June - GTK4 Migration

We're transitioning from Gtk3 to Gtk4. What is Gtk? It's a toolkit! Or more practically it's the buttons, menus, and other "widgets" used to create Inkscape's Graphical User Interface (GUI for short). It also handles mouse and keyboard events. It's an important part of Inkscape.

Why switch? Gtk4 is the future! It offers improved ways of doing common things. While Gtk3 is not abandoned, it is now in "maintenance" mode and won't be receiving much love.

Why switch now? The most compelling reason is that Gtk4 has the promise of being more performant, especially on MacOSX. There are other, "under-the-hood" benefits too.

Switching from Gtk3 to Gtk4 is a big thing, literally, thousands of lines of code will need to be changed. We expect it to take months to make the basic changes needed to just compile the code using the Gtk4 libraries. And then some time to fix the inevitable regressions.

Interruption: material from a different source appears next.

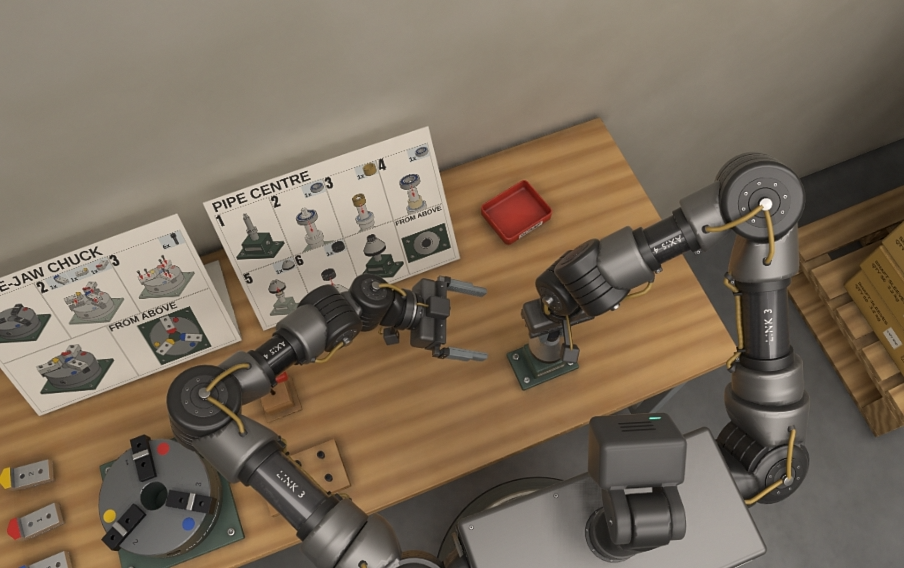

I've been working the past month on the transition under a contract funded by your donations. We've also contracted Daniel Boles, a Gtk expert, to help. He'll be staring work this month.

So what have I been doing? The past month I've focused on things that can be done before we create a Gtk4 code branch, that is things that can be done while still using Gtk3. Here are a few of the things I worked on (most of the work is very technical, I'll list everything at the end):

Gtk::ButtonBox

Gtk::ButtonBox, like the name hints, is a container for buttons. It's basically a Gtk::Box that has the added feature that all the "buttons" it contains are constrained to have the same width. This widget has been removed from Gtk4. The recommended replacement is to just use a Gtk::Box.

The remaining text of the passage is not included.